Gold price is ready to move as negative sentiment can't get much worse - Incrementum AG
(Kitco News) - Sentiment in the gold market has clearly soured as the precious metal saw its worst start to the year in roughly four decades; however, one precious metals fund manager said gold prices have held up relatively well despite the bearish sentiment.
In a telephone interview with Kitco News, Ronald-Peter Stoeferle, fund management at Incrementum AG and an author of the annual In Gold We Trust report, said that now is the time to look at adding gold to a portfolio as sentiment can't get much worse than it already is.

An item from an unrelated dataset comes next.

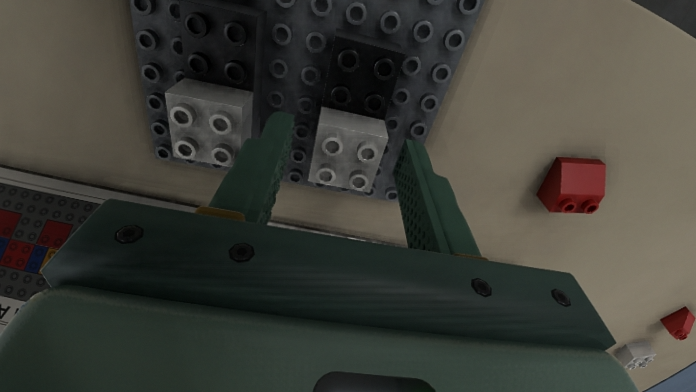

"Gold is doing exactly what it should be doing. When everyone was worried about the pandemic, they couldn't buy enough gold. Now that the economy is improving, everyone hates it. Nobody wants to hold gold anymore," he said. "This means we are close to a bottom. From a contrarian point of view, gold has a pretty nice set up."
Stoeferle added that he sees resilient strength in gold despite the negative headlines and strong headwinds buffeting the market, including rising bond yields, record equity market valuations, an improving economic outlook and even record bitcoin prices.

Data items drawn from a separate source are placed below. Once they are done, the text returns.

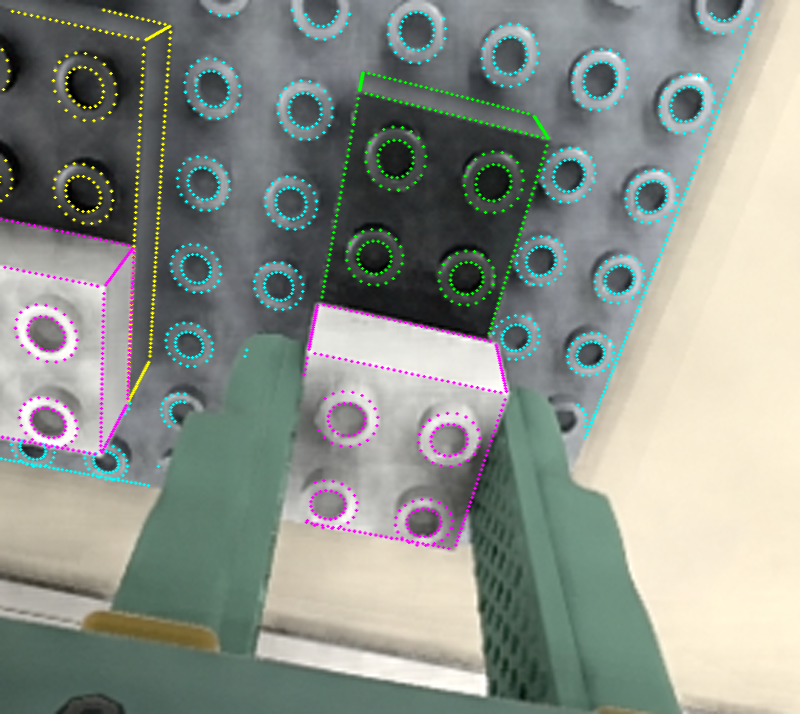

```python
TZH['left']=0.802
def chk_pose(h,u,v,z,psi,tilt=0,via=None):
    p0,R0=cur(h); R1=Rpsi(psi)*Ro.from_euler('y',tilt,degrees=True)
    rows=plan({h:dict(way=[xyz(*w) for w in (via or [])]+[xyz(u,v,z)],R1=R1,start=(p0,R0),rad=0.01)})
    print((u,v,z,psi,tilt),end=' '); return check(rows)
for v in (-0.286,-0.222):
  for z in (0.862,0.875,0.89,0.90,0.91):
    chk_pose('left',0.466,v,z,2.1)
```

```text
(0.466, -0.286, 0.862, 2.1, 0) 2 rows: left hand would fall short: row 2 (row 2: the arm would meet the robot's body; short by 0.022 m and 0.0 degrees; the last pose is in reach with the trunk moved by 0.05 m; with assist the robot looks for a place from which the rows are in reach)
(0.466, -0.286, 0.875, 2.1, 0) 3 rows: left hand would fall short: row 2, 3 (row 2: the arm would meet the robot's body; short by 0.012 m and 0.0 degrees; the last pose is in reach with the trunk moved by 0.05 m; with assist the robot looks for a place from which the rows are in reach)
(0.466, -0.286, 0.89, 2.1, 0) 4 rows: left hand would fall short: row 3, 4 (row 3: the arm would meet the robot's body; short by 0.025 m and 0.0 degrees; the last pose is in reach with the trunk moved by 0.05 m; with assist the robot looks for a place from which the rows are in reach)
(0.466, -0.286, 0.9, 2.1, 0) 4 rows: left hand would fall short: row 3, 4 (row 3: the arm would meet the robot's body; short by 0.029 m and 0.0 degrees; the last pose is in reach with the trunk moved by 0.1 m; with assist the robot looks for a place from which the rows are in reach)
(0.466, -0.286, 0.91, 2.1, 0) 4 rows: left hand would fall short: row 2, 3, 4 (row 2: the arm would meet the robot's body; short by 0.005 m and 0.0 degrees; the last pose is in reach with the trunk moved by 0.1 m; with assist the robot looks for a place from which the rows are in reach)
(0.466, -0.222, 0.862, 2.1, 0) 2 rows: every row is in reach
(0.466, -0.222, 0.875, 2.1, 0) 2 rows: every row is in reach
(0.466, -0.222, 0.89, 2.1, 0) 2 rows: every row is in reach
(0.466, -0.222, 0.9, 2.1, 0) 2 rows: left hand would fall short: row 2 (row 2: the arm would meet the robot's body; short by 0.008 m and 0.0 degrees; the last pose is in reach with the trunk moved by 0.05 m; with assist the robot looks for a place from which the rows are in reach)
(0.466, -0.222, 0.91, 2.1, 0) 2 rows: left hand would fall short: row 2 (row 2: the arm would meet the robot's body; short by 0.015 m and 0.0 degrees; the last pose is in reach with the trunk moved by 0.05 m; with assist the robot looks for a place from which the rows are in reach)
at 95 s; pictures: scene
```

"We have seen gold prices correct, but I have no doubts about this long-term bull market," he said.
Last week gold prices bounced off a double bottom below $1,700 an ounce. Stoeferle added that gold is still more than $200 above last year's lows and current prices still represent impressive margins for gold producers.
While the gold market has suffered because of rising nominal bond yields, Stoeferle said he sees the bond market selloff as short-sighted.
"Because of all the money that has been pumped into financial markets, rising deficits around the world, we simply can't afford significantly higher significantly higher rates," he said. "The financial system is still too fragile to handle higher real interest rates."
Stoeferle said that equity markets, at record valuations, are incredibly dependent on the Federal Reserve's ultra-loose monetary policies. He added that there is potential for a significant correction if the central bank started to talk about reducing their balance sheet.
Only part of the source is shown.